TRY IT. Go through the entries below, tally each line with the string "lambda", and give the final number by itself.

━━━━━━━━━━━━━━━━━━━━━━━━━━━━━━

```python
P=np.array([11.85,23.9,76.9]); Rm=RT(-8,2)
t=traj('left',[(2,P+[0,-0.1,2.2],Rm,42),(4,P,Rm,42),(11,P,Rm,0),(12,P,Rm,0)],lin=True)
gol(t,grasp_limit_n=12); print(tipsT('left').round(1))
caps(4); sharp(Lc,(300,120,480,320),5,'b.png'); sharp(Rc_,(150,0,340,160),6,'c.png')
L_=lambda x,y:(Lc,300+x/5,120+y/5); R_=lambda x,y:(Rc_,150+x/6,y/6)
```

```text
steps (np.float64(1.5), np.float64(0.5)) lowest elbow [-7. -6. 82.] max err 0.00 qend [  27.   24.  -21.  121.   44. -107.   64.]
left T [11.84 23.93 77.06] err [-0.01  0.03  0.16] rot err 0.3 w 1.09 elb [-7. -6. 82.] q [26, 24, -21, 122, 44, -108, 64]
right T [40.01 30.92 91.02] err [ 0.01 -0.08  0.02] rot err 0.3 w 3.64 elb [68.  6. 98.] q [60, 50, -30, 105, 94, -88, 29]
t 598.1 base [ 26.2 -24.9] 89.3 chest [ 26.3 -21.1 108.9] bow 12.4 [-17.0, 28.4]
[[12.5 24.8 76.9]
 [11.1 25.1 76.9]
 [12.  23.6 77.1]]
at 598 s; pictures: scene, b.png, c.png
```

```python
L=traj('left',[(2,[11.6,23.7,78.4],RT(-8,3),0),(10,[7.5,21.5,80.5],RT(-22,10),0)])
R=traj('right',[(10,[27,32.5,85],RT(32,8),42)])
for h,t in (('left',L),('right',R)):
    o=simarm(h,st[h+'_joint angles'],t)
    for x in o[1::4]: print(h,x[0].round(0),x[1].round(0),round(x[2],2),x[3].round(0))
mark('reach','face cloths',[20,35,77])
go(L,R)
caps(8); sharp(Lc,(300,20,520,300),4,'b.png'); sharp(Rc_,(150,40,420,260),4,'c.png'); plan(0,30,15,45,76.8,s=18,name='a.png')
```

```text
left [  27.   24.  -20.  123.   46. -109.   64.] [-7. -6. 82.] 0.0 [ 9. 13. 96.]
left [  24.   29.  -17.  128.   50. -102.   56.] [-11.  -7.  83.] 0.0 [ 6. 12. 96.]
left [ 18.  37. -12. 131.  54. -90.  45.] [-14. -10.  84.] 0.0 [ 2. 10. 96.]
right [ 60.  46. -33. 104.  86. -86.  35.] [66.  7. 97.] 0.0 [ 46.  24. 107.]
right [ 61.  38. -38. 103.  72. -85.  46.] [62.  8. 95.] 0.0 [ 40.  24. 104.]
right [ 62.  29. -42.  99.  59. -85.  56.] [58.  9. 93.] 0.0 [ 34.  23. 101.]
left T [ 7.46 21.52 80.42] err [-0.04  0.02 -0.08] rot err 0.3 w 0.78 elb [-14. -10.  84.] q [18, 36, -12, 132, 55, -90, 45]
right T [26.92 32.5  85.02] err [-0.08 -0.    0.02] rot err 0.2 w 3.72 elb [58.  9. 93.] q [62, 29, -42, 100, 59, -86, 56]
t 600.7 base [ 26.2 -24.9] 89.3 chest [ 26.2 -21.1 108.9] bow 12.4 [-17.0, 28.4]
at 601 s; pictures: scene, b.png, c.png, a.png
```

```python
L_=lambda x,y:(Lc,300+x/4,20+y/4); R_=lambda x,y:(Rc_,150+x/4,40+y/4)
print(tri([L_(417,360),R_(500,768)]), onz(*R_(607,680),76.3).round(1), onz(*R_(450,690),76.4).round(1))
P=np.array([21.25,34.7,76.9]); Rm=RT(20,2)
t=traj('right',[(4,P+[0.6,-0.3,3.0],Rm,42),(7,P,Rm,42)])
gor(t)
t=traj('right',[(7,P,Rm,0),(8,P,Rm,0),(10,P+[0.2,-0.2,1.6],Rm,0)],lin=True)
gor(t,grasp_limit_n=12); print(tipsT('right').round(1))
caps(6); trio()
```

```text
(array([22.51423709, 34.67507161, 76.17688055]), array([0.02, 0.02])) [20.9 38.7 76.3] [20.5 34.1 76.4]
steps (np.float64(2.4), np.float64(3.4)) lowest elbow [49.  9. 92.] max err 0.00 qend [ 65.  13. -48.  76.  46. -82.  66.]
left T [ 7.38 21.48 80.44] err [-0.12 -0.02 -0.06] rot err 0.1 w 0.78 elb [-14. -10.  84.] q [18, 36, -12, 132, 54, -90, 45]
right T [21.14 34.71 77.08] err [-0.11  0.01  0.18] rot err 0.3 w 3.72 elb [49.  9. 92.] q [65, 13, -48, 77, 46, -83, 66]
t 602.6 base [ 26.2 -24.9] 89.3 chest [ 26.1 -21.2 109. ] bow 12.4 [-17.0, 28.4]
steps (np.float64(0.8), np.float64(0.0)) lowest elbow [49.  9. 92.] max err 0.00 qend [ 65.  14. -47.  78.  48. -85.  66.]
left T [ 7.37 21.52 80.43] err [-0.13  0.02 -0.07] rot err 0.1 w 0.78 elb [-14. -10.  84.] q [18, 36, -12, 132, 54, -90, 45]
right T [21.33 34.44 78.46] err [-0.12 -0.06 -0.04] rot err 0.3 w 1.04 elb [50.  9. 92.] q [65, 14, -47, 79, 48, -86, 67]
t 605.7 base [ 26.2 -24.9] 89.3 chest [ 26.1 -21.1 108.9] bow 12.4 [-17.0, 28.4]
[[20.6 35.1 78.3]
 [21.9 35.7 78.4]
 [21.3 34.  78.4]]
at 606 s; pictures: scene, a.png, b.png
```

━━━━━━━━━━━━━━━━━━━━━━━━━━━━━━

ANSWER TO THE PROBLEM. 2